Introduction from Tom Petty (Liner Note)

Heartbreakersはライヴ・バンドであることがいつでも第一だった。バンドの経歴が、スタジオ・アルバムの文脈で語られることは理解できる。それが最もはっきりとした指標であるからだ。しかし、僕たちはステージの上であまりにも多くの時間を過ごしてきた。そこに血が流れているんだ。僕たちがそこで体験するものをとらえる時が来たと、僕は感じた。それは、保管庫を開けて、何千時間もの録音を見直すことを意味した。一瞬、そのとてつもない量に動作が止まってしまった。しかし、そこで見つけたものは、僕たちに興味を与え続けた。僕たちがめぐり合ったいくつもの瞬間が信じられないものだったのだ。

これらをまとめる過程は、集中的であったにしても、結構明快なものだった。全てを聴いて、最高のものを選んで、何らかの順序をつけて並べることだ。明快ではあったが、決して簡単ではなかった。僕たちは、基準となるいくつかの目安を決めた。第一に、これはグレイテスト・ヒッツのライヴ集(「早いテンポのグレイテスト・ヒッツ」と僕は呼んでる)にしたくないということだ。2つ目に、曲を時系列に並べる考えを捨てたことだ。それよりも、僕たちは音楽的に感動が引き継がれるような、正しいと感じられる順序にこだわった。他のレコードと同じように、まずはムードを考えて曲の順番を決めた。3つ目に、僕たちはどの録音にも手を加えたくなかった。オーバーダビングも修正もなしだ。どんな間違いでもその演奏の一部なんだ。4つ目に、このコレクションは頑張っているバンド、地に足をつけて考えられるバンドのことなんだ。僕たちが時々演奏するカバー曲はHeartbreakersが何者であるか、ヒット曲よりも僕たちが音楽的にどう考えてるかをより明らかにしている。カバー曲は特別な何かを表現し、僕たちはいつも他の全ての曲と同じように真剣に考えてきた。だから、たとえ一部の曲が1回か2回だけ演奏されてセットリストから消えた曲であったとしても、多くのカバー曲を入れることを恥ずかしいとは思わなかった。

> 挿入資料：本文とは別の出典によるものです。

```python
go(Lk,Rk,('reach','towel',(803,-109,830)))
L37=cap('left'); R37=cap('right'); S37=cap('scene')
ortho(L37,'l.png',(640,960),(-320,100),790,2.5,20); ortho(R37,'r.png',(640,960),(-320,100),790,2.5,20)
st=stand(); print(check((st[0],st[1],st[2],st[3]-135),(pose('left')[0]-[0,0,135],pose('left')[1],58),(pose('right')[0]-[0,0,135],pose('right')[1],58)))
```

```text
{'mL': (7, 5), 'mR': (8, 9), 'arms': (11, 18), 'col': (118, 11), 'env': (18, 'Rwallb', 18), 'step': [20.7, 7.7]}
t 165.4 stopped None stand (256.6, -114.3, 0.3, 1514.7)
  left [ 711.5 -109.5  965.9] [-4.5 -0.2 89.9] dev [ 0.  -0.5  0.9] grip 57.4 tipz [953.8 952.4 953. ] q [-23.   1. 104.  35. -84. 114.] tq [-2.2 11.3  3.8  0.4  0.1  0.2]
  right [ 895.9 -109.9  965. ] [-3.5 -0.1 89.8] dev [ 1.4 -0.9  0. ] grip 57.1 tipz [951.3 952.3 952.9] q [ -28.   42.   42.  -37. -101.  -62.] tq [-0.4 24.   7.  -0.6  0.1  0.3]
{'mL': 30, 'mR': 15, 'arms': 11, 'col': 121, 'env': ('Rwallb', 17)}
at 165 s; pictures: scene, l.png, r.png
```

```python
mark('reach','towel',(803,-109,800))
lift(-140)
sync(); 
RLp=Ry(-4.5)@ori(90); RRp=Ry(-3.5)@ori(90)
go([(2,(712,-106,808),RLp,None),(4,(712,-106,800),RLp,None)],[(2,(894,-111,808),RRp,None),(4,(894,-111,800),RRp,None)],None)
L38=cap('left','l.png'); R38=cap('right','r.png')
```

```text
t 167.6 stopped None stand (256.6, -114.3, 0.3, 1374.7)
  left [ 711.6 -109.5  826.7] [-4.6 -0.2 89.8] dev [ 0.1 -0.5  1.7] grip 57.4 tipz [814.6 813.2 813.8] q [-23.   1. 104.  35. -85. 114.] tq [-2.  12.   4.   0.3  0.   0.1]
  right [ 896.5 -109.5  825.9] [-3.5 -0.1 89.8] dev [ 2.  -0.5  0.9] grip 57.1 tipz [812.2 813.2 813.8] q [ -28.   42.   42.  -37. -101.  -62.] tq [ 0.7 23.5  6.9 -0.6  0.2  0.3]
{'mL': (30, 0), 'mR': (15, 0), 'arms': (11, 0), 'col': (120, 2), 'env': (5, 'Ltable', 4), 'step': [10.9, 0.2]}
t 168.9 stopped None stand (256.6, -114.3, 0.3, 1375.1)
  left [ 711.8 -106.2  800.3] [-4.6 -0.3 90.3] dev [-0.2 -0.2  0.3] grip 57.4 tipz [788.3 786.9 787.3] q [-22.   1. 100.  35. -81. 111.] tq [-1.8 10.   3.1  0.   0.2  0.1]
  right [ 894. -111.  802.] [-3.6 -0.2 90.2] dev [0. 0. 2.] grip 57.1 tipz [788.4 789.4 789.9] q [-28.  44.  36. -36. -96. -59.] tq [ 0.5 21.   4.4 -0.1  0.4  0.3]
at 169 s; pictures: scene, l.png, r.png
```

過小表現になってしまうけど、僕はこのバンドを誇りに思っている。『The Live Anthology』の制作にあたって、その理由を明らかにできることを僕は願っていた。そして、僕たちはそれが出来たと思う。コーヒーと聴くことから生まれたインスピレーションを糧にして、費やした長い日々の中、僕が感銘したことは、録音(音源)が記憶の倉庫をバールでこじ開けるような存在だったことだ。曲が演奏されると、記憶から失われたであろう瞬間がフルカラーで蘇ってきたんだ。これが音楽の驚くべき点で、人生のサウンドトラックの一部となって人々の世界に入っていく。(Bill Haley & the Cometsの)”Rock Around The Clock” … 子供の頃にこの曲を聴いたことを覚えている。家族旅行で(フロリダ州)デイトナ・ビーチに行き、小さな別荘にいたときだ。たった5歳のとき、芝生の上を駆け回っていて、”One o’clock, two o’clock, three o’clock, rock”を聴いたのを覚えている。あの曲を聴くたびに、僕はそのときの天気、芝生の匂い、空の色に瞬時に引き戻されるんだ。音楽がこんな風に感覚を変えてしまうのって凄いことだ。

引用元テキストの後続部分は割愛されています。